For some reason, this made him grin.
And the grin was unlike any grin he’d ever given her before.
It was a Royce-like grin, teasing, playful, knowing and intimate. As if he found her amusing and adorable. She felt her body instantly react and had to fight against the overwhelming desire to throw herself across the room into his arms and kiss him senseless.
But maybe he was Royce again. Maybe, she thought with alarm, that Royce was back.
Her head tilted to the side and tentatively she called, “Colin?”
“Yes?” he answered.
A gush of relief spread through her, then her body tensed again because it was Colin giving her that grin, not Royce.
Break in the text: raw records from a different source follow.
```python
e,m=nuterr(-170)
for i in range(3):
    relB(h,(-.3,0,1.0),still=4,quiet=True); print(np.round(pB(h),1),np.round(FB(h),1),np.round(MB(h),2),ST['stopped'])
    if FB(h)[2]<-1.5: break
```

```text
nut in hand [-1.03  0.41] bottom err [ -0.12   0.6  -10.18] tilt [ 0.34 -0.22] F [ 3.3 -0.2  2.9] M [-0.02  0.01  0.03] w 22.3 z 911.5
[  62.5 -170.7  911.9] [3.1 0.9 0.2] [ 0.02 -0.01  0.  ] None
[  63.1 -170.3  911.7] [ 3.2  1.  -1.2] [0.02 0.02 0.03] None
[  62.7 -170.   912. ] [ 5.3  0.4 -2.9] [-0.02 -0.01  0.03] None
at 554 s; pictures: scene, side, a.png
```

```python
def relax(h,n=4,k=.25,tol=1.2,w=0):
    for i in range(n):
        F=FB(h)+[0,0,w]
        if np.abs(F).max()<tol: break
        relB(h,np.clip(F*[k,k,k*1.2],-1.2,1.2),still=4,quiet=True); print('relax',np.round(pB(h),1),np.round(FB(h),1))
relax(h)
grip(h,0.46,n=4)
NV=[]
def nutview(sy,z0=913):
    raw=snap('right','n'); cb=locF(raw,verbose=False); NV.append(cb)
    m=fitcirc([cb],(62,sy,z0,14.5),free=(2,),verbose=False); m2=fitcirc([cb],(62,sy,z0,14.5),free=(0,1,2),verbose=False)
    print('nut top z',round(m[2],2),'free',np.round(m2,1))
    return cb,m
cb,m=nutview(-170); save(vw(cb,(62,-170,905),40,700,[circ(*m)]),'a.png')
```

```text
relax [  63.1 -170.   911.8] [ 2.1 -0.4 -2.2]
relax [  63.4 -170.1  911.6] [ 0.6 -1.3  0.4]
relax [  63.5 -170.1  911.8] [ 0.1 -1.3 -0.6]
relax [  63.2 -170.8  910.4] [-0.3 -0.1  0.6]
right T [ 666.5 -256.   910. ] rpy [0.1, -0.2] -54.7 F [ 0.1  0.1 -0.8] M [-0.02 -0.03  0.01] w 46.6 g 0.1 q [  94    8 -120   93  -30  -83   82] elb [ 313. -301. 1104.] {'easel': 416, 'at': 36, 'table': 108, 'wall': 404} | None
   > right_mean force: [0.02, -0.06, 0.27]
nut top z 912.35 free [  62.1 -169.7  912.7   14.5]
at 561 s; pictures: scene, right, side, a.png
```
She didn’t know what to make of that.
“Nothing,” she muttered and continued writing on the labels.
He came forward and kissed her shoulder in a gesture so intimate Sibyl had to steel herself against it.
Maybe, she thought, there were residual Royce-waves floating through him. This was not Colin, nothing like him.
This was not arm’s length.
This was real, heady, wonderful, couple-like stuff.
Maybe he felt guilty about hurting her. That had to be it.
“I’ve got to go,” he said.
She nodded, wanting to be alone to think about all of this.
At the same time wanting to throw herself at him, beg him to spend the night and make love to her. Not have sex with her but make love to her.
“Sibyl.”
Her body jolted at his voice then she turned her head to him. The look on his face was now definitely the Colin she knew.
“I’ll take a good-bye kiss now.”
Definitely the Colin she knew.
She moved forward and gave him what he demanded.
Regardless of the fact that when she first met him he behaved like a deranged madman then he had charmed her and she thought he was her dream man then he’d bought her body, and she thought she hated him – despite all that, despite how she knew it was very, very dangerous – she was beginning to have feelings for him. Strong, wonderful, scary feelings that were no good for her at all.